Abrazar el mundo, hoy, sería abrazarlo como está —no hay otro— con la OMS y su tratado de pandemias, la UE tal como está, los identitarismos delirantes, la Agenda 2030, el género fluido, la globalización —competidora con la Iglesia en cuanto a catolicidad—, la centrifugación del ser humano, la negación de la biología, la guerra contra la realidad... De persistir en abrazarlo, la Iglesia abrazaría la sociedad del delirio, los suicidios, los psicofármacos, las sologamias y agamias, la IA de hoy, la de dentro de cinco años, los robots, los hijos dependiendo del estado más que de los padres, Xi Jinping... Algo de esto ya se vio en 2020, cuando las jerarquías de la Iglesia siguieron acríticamente las políticas anti-covid de la OMS. ¿Quién diría hoy que vacunarse fuera un deber moral?
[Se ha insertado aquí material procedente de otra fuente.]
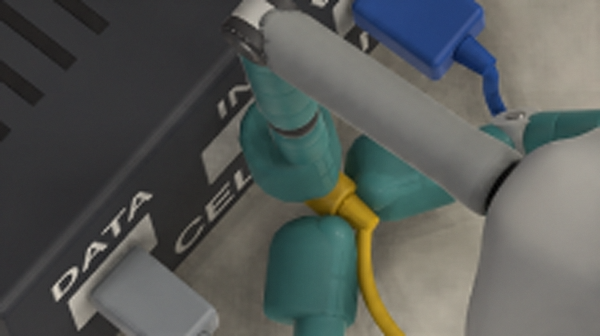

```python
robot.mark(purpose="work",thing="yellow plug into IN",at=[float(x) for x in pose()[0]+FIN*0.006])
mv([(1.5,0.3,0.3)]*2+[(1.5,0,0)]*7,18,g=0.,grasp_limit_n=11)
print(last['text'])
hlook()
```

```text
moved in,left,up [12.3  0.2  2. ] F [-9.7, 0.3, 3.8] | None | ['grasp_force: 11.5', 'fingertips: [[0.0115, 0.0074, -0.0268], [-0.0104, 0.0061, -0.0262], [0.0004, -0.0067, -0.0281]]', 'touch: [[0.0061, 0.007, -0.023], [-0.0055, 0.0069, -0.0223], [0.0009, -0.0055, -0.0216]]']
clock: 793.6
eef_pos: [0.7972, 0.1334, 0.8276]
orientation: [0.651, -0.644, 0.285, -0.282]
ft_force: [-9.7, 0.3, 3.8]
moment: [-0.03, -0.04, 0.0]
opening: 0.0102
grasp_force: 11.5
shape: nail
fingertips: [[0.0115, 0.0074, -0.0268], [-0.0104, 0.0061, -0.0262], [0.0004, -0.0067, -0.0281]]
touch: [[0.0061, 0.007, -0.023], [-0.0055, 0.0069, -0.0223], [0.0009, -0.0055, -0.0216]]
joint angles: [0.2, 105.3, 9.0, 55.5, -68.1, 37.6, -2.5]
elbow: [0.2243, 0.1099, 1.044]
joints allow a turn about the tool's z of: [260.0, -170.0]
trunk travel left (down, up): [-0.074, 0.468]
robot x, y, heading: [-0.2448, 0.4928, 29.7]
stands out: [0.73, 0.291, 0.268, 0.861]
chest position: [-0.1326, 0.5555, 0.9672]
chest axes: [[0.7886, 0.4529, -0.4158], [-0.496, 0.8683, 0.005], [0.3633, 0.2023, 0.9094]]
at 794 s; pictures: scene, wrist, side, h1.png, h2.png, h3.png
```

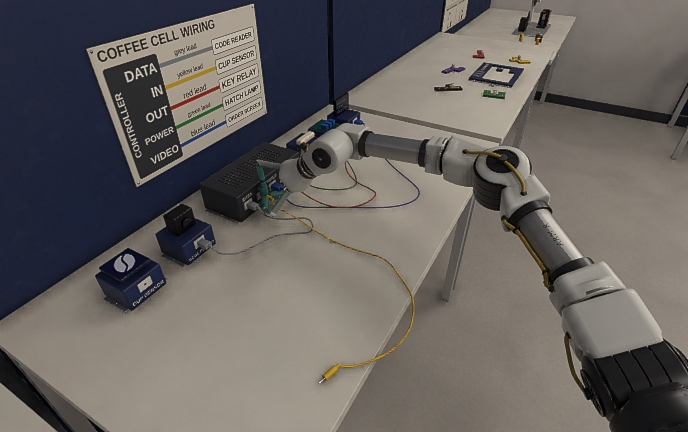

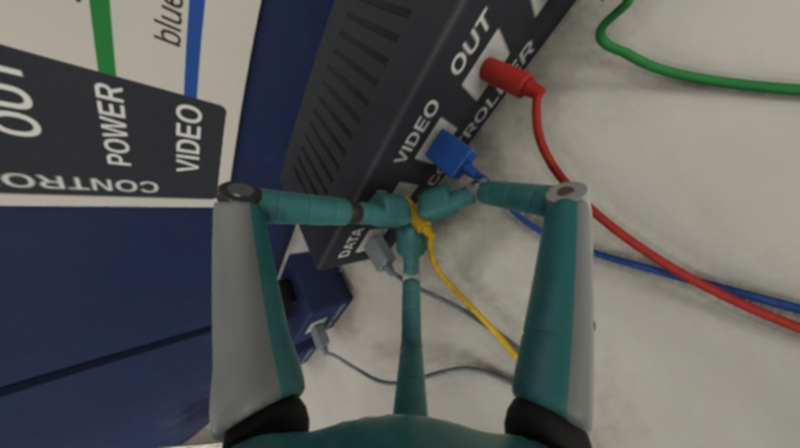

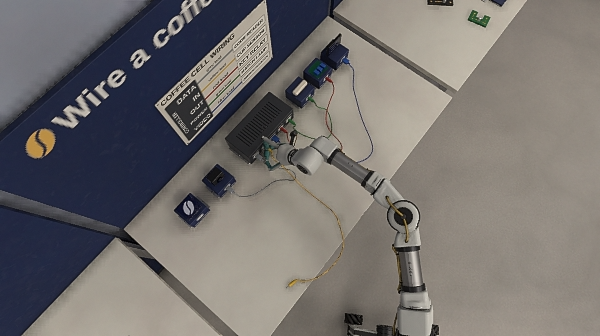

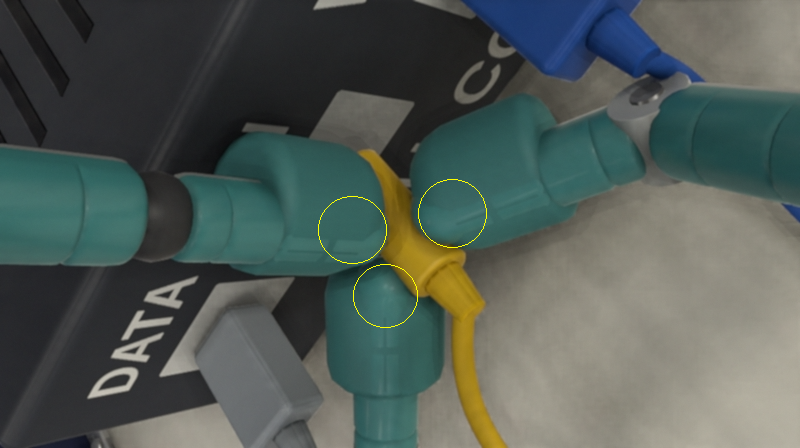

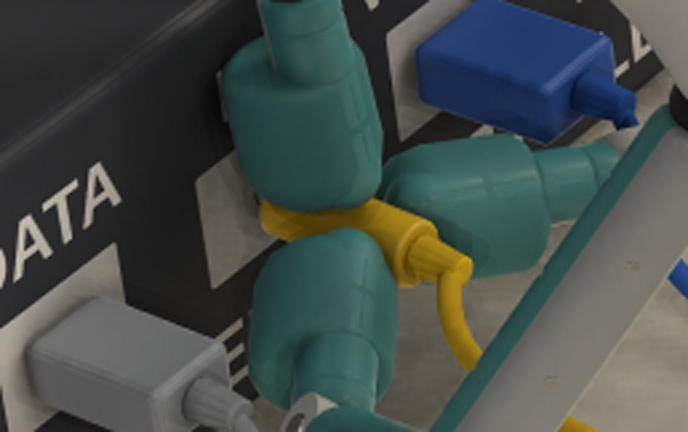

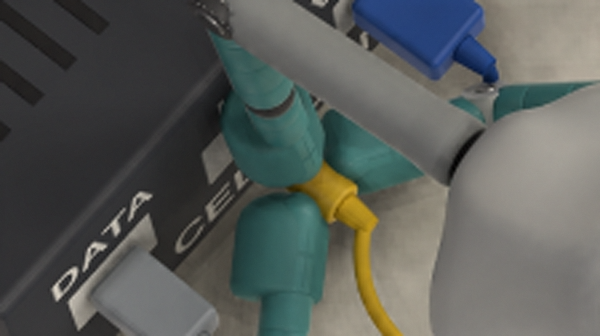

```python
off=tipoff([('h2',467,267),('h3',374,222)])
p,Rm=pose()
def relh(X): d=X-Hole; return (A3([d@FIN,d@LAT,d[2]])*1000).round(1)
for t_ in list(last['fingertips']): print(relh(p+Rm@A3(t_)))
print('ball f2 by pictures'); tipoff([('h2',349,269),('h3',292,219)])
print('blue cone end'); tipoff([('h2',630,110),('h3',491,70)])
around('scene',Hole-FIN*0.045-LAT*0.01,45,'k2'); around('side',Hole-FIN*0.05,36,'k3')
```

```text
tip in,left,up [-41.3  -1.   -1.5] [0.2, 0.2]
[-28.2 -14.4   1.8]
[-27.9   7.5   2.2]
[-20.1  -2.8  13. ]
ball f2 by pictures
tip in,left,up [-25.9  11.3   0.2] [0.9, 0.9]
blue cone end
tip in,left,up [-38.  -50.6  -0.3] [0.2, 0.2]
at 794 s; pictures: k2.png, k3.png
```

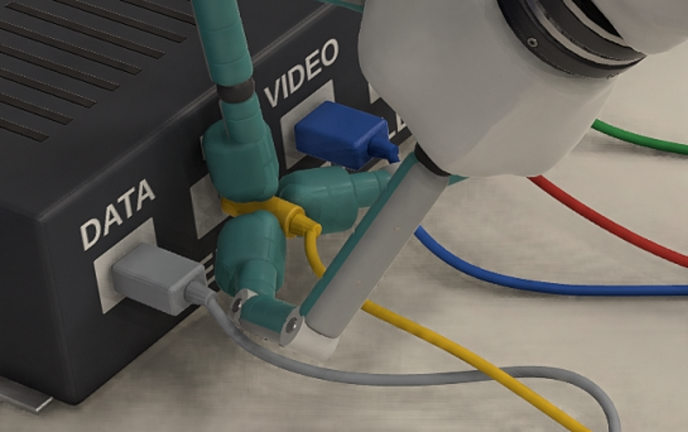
Y no sólo eso: es que el mundo postmoderno es un mundo centrifugado, inestable, auto-divisivo, sin una mínima unidad de sentido; ¿a cuál de sus aspectos nos adheriríamos? ¿Al social, cuando nos estamos quedando sin verdadera sociedad? Éste ya no es un mundo ilustrado, organizado en unas pasables democracias. ¿Qué queda de la Ilustración, para bien o para mal? ¿Y del antropocentrismo? ¿Y de la democracia? ¿Copiaremos a China y su control total? Todo está cada vez más desencarnado; cada vez menos gente trabaja con sus manos. La aceración y la efimeridad no cesan.
El hombre no soporta un ritmo de cambio exponencial. Por sentido común, no abracemos algo que se nos diluya entre los dedos. La velocidad exponencial, el hombre light, las enfermedades mentales y la fragmentación sin fin, son cosas nada modernas. Desde —digamos— la Ilustración a la revolución cultural de 1968, estaba relativamente claro qué era el mundo moderno, una realidad estable y discernible, nada líquida.
La cuestión del ritmo del cambio es muy importante: por lo que se ve, nuestro mundo, por postmoderno que sea, no será capaz de adaptarse al post-postmoderno de 2050. En general, hay que adaptarse, sí, pero ¿a quién y a qué? A la velocidad actual, cuando hayamos terminado de adaptarnos a lo de hoy quizá sea ya historia (muchos adolescentes de hoy no saben qué era el Metaverso).
Como no tengo idea de Teología me abstendré de explorar otra línea, la de “no os amoldéis a este mundo” (S. Pablo), pero habría mucho que hablar, incluso aunque siguiéramos como en 1965. Y eso que el perverso mundo romano, éticamente, era una broma frente a lo de ahora. ¿Exagero? Pruebe usted a ver si Macron, Trudeau o Sánchez subscriben esto: “de mi abuelo heredé buen carácter y serenidad; de mi padre, carácter discreto y viril; de mi madre, respeto a los dioses, generosidad y abstención no sólo de obrar mal, sino de incurrir en tal pensamiento, frugalidad y alejamiento del modo de vivir de los ricos...” (Marco Aurelio).
En realidad, si fuera al revés, si fuera la Iglesia quien atrajera algo, aunque fuera un poco, al mundo, le haría un favor: darle un poco de sentido.